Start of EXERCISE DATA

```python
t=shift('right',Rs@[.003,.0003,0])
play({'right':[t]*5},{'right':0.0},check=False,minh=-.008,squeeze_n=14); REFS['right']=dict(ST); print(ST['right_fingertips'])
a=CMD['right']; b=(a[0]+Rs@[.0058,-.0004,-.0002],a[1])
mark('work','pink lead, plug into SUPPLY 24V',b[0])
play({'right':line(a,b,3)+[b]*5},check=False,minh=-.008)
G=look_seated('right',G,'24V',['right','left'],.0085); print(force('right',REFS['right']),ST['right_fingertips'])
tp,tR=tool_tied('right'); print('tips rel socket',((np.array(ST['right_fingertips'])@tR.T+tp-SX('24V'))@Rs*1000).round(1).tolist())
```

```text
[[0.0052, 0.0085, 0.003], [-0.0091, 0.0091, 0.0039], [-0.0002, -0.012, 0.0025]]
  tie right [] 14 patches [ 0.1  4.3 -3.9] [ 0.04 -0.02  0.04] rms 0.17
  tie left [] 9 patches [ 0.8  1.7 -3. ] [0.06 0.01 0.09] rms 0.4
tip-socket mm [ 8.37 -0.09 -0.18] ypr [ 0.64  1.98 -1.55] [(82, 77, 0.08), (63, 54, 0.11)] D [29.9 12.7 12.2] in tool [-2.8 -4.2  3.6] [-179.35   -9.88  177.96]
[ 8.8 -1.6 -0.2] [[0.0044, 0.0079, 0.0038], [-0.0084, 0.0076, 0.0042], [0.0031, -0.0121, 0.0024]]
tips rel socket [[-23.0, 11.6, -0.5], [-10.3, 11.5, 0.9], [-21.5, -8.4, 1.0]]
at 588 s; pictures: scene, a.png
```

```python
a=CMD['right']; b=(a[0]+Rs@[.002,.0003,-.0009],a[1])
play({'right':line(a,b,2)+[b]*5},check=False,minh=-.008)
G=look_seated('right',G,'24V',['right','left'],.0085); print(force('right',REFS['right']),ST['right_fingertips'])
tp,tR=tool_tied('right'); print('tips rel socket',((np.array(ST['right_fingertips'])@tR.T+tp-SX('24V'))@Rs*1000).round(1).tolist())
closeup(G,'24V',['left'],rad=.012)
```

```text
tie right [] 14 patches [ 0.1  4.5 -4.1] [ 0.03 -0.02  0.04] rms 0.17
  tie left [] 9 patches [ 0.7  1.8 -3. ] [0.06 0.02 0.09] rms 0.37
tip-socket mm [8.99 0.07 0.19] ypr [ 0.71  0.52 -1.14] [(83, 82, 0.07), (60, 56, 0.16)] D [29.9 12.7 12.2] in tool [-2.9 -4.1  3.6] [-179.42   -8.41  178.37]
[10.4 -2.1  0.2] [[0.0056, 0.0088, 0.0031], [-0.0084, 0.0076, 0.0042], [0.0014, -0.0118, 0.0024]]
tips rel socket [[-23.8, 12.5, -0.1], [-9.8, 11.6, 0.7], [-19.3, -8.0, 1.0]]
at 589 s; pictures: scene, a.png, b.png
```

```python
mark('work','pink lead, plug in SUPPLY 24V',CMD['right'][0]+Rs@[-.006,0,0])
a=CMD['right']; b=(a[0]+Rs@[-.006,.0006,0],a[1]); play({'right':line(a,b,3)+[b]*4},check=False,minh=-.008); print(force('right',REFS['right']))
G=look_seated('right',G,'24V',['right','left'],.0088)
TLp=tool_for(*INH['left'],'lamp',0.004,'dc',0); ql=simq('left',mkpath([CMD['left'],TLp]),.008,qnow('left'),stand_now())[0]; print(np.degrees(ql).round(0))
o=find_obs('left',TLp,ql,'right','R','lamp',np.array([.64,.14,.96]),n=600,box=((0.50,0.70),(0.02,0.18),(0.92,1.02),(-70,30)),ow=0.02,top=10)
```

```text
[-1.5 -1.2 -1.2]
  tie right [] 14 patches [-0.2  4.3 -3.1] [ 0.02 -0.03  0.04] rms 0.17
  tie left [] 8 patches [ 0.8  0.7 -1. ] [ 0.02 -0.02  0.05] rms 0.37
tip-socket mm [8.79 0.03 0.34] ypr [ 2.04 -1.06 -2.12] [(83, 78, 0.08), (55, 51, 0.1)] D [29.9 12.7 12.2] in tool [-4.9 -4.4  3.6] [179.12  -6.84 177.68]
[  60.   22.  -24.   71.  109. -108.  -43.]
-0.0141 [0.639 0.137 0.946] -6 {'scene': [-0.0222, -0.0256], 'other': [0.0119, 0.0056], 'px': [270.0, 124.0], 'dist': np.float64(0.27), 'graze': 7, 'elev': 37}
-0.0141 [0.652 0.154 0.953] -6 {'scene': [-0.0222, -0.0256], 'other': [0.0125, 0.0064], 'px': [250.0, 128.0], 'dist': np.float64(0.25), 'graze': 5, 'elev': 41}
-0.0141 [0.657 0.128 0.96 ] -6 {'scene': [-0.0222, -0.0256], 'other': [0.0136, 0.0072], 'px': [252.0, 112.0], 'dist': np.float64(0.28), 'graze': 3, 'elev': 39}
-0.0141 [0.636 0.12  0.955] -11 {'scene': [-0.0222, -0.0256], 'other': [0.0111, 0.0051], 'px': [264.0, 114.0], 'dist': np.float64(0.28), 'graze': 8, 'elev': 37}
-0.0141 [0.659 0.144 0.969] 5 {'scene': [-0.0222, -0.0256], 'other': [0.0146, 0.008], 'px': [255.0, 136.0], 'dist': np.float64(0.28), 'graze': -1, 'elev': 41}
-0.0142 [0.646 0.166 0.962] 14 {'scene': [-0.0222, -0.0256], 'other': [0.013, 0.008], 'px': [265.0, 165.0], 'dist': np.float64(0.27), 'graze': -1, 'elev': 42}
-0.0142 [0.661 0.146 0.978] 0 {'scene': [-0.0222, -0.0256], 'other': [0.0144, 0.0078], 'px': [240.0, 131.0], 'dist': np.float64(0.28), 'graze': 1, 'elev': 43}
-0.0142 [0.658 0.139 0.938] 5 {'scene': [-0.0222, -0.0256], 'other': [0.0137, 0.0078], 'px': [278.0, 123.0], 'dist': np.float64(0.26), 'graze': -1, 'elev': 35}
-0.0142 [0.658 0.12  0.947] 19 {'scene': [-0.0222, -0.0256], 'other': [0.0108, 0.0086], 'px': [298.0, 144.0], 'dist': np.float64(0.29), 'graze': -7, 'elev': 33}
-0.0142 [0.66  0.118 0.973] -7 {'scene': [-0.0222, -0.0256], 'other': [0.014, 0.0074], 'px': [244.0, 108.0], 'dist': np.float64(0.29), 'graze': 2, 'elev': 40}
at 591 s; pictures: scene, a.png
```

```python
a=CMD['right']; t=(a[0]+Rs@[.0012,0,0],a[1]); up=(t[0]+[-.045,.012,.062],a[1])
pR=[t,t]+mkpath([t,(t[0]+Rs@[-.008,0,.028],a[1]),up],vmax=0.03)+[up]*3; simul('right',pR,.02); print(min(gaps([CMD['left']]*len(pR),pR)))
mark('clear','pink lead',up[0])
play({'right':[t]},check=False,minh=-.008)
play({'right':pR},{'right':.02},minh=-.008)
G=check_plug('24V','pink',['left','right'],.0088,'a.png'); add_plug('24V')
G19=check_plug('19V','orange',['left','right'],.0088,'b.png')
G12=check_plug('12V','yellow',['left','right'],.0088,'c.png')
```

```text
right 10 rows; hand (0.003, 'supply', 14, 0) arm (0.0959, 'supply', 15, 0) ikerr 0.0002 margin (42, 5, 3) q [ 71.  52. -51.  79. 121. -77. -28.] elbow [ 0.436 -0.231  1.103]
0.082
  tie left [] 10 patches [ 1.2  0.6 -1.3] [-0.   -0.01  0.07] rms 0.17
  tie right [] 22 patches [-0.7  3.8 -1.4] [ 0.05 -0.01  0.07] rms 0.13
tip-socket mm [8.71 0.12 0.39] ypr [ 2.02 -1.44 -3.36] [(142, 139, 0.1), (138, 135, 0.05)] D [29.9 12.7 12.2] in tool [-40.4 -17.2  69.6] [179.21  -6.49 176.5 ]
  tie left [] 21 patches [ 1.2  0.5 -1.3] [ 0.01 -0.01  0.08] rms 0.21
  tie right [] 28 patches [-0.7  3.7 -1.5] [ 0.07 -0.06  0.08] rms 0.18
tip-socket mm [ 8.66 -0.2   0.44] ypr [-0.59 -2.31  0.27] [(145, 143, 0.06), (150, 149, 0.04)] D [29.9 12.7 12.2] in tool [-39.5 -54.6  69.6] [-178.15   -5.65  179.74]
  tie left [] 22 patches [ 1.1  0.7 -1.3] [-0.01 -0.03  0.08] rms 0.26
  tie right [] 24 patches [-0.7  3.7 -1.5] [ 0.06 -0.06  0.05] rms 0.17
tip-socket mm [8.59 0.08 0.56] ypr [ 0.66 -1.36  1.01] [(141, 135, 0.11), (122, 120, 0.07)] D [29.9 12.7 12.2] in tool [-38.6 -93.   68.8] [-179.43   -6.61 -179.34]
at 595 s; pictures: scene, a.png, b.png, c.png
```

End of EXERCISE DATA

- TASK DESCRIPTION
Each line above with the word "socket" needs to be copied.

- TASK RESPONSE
tp,tR=tool_tied('right'); print('tips rel socket',((np.array(ST['right_fingertips'])@tR.T+tp-SX('24V'))@Rs*1000).round(1).tolist())
tip-socket mm [ 8.37 -0.09 -0.18] ypr [ 0.64  1.98 -1.55] [(82, 77, 0.08), (63, 54, 0.11)] D [29.9 12.7 12.2] in tool [-2.8 -4.2  3.6] [-179.35   -9.88  177.96]
tips rel socket [[-23.0, 11.6, -0.5], [-10.3, 11.5, 0.9], [-21.5, -8.4, 1.0]]
tp,tR=tool_tied('right'); print('tips rel socket',((np.array(ST['right_fingertips'])@tR.T+tp-SX('24V'))@Rs*1000).round(1).tolist())
tip-socket mm [8.99 0.07 0.19] ypr [ 0.71  0.52 -1.14] [(83, 82, 0.07), (60, 56, 0.16)] D [29.9 12.7 12.2] in tool [-2.9 -4.1  3.6] [-179.42   -8.41  178.37]
tips rel socket [[-23.8, 12.5, -0.1], [-9.8, 11.6, 0.7], [-19.3, -8.0, 1.0]]
tip-socket mm [8.79 0.03 0.34] ypr [ 2.04 -1.06 -2.12] [(83, 78, 0.08), (55, 51, 0.1)] D [29.9 12.7 12.2] in tool [-4.9 -4.4  3.6] [179.12  -6.84 177.68]
tip-socket mm [8.71 0.12 0.39] ypr [ 2.02 -1.44 -3.36] [(142, 139, 0.1), (138, 135, 0.05)] D [29.9 12.7 12.2] in tool [-40.4 -17.2  69.6] [179.21  -6.49 176.5 ]
tip-socket mm [ 8.66 -0.2   0.44] ypr [-0.59 -2.31  0.27] [(145, 143, 0.06), (150, 149, 0.04)] D [29.9 12.7 12.2] in tool [-39.5 -54.6  69.6] [-178.15   -5.65  179.74]
tip-socket mm [8.59 0.08 0.56] ypr [ 0.66 -1.36  1.01] [(141, 135, 0.11), (122, 120, 0.07)] D [29.9 12.7 12.2] in tool [-38.6 -93.   68.8] [-179.43   -6.61 -179.34]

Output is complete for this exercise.